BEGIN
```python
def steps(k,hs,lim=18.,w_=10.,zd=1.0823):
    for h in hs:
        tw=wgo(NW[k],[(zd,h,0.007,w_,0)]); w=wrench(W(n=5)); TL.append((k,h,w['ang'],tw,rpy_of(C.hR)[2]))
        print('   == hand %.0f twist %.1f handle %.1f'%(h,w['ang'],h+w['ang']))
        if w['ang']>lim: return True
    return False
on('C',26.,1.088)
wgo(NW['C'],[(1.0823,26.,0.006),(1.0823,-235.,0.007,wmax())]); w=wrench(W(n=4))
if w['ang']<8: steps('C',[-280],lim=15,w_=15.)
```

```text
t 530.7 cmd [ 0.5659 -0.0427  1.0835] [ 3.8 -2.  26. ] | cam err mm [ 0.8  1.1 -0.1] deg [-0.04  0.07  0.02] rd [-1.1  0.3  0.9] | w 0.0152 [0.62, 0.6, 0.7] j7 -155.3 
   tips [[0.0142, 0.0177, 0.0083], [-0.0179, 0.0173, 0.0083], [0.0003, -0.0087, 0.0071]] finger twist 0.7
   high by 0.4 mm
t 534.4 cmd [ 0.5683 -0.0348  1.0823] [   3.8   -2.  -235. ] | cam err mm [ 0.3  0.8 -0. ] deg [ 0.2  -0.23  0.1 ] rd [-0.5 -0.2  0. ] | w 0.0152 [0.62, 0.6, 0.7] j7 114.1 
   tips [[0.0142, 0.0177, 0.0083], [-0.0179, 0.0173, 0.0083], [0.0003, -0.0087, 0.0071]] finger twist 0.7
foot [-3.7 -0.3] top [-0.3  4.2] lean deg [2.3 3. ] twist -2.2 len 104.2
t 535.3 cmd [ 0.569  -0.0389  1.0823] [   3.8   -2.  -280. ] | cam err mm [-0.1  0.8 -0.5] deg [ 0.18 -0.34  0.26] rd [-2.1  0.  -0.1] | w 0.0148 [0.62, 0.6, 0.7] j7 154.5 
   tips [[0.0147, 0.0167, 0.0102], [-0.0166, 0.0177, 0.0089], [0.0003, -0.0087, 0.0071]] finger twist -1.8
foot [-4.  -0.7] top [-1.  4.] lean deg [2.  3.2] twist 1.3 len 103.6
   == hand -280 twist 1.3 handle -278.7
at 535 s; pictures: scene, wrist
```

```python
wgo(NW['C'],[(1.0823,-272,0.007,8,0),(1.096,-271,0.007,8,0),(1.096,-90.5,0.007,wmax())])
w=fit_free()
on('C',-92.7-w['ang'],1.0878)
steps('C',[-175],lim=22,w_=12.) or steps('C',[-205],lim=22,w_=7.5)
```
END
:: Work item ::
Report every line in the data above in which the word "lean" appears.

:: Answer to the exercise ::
foot [-3.7 -0.3] top [-0.3  4.2] lean deg [2.3 3. ] twist -2.2 len 104.2
foot [-4.  -0.7] top [-1.  4.] lean deg [2.  3.2] twist 1.3 len 103.6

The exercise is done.